The State-Owned Enterprises (SOE) recorded a loss after tax of GH¢9.68 billion last year, depicting a 35.44 per cent deterioration of the GH¢7.14 billion losses recorded in the 2023 financial year.
Thirty-five of the 54 SOEs, however, delivered profitability during the period under review, while the net margin saw a further decline from -6.90 per cent in the 2023 financial year to -7.20 per cent in the 2024 financial year.
This came to light when the State Interests and Governance Authority (SIGA) released the 2024 State Ownership Report in Accra yesterday.
The report covered the financial operations of SOEs, Joint Venture Companies (JVCs) and other state entities under the last administration.
Gratitude
Describing the report as the culmination of relentless scrutiny, rigorous analysis and unwavering dedication by SIGA, the Director-General of SIGA, Professor Michael Kpessa-Whyte, expressed gratitude to all who contributed to the report and said it represented a covenant fulfilled to the people of Ghana to shed an honest light on how their collective assets and hard-earned contributions were being managed.
He, therefore, called for closer collaboration between the media and SIGA so that together, their reports would be used as powerful tools of accountability and a springboard for reforms that were much needed in many SOEs.
“You are the interpreters and the amplifiers, the trusted voices who translate complex, cognisant frameworks and networks and financial metrics into narratives that the public will understand.
“With that, the public understands, connects with and asks for more,” the SIGA director-general said.
Transport, logistics
Touching on the transport and logistics sub-sector, the report indicated that it recorded undisrupted profitability in the five years under review, but said the energy sub-sector witnessed 12.36 per cent improvement in its net loss position to GH¢8.34 billion in the 2024 financial year from GH¢9.51 billion in the 2023 financial year.

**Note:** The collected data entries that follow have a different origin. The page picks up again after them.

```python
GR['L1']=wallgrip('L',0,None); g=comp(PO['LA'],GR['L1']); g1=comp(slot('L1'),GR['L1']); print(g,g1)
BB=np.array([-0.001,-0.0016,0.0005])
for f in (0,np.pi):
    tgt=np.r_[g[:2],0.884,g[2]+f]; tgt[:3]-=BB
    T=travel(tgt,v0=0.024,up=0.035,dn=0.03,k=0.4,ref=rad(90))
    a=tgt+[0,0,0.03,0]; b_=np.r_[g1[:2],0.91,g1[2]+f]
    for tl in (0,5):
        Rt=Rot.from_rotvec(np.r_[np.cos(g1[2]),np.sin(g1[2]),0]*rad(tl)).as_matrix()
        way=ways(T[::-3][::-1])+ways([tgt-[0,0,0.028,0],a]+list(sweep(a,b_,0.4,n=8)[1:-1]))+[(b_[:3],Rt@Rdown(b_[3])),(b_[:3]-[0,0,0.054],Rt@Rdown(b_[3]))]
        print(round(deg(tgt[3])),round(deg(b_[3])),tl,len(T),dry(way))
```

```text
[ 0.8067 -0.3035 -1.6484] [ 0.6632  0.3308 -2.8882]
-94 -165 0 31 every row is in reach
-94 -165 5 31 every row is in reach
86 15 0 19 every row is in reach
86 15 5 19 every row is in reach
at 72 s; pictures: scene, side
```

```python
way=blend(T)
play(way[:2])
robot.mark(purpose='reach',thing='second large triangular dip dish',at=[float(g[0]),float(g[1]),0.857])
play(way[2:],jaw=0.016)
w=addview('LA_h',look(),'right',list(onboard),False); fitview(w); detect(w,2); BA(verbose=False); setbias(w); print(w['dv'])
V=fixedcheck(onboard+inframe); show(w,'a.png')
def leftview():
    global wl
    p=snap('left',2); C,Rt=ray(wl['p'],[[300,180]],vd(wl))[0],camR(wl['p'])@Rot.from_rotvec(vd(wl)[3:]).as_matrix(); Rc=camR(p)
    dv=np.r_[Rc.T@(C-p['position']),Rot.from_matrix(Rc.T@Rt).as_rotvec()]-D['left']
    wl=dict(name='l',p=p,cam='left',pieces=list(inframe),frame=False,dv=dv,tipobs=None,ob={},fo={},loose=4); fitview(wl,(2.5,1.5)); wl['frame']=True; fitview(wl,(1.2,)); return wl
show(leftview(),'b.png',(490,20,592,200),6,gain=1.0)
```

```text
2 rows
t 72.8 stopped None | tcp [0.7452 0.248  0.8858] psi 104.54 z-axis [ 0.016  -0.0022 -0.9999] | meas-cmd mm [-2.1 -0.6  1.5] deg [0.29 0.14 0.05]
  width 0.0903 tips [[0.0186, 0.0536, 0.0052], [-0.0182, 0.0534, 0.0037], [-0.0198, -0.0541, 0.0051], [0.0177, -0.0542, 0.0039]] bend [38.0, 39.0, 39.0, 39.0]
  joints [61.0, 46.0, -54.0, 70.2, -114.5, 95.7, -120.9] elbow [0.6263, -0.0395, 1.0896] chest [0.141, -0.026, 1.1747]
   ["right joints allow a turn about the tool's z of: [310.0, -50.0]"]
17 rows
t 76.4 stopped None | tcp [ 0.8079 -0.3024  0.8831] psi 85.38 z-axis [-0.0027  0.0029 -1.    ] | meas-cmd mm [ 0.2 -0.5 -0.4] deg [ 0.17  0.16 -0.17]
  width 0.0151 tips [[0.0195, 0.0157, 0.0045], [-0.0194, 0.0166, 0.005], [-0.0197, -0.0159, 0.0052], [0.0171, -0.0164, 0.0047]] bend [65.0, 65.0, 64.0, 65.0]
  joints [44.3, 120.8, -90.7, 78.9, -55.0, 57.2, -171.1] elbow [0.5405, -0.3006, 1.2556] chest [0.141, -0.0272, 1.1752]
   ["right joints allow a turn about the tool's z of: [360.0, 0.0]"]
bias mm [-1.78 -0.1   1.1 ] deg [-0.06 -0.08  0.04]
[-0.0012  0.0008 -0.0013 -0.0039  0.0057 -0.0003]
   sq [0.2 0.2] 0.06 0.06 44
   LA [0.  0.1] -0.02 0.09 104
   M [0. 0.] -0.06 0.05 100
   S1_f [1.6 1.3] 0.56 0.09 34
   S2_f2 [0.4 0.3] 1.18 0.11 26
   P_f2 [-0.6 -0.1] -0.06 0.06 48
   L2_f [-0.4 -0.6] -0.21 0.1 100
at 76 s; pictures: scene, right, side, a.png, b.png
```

On the petroleum service and related entities, it mentioned that the Bulk Oil Storage and Transportation Company (BOST), the Ghana National Petroleum Corporation (GNPC) and the Ghana National Gas Company (GNGC) recorded profitability, except the Tema Oil Refinery (TOR).
The SIGA report said power generation and distribution entities such as the Electricity Company of Ghana (ECG), the Ghana Grid Company (GRIDCO), the Northern Electricity Development Company (NEDCO) and the Volta River Authority (VRA) reported net losses, except the Bui Power Authority (BPA).
While highlighting the losses made by the SOE sector, the 2024 SIGA State Ownership Report said the SOEs recorded an aggregate finance cost of GH¢9.40 billion in the 2024 financial year, which was almost six times (600 per cent) the reported profit before interests and tax of GH¢1.57 billion in 2024 financial year.
In effect, the report further indicated that for every GH¢1 operating profit generated, GH¢4.97 extra is required to cover finance cost.
It said the sector’s finance costs were heavily influenced by those recorded by the Ghana Water Company (GH¢3.64 billion) and COCOBOD (GH¢1.88 billion), representing a combined 58.65 per cent share of the total finance cost.
The GWCL's finance costs, according to the SIGA State Ownership report, were mainly driven by exchange rate risk associated with US dollar-denominated loans of the company.
JVCs
On the operations of JVCs, the report indicated that they recorded a total revenue of GH¢31.89 billion, down from the GH¢32.80 billion posted in the 2023 financial year, a 5.07 per cent decline.
The report said the core revenue constituted 98.58 per cent of the total revenue, although it went down by 1.73 per cent from the 2023 to the 2024 financial year.
On the minority JVCs – entities in which the government holds equity stake threshold of 10 per cent, the report said 14 of such entities were covered in the 2024 financial year.
The SIGA report said these were spread across three sub-sectors: nine in mining, one in manufacturing and three in financial and allied services.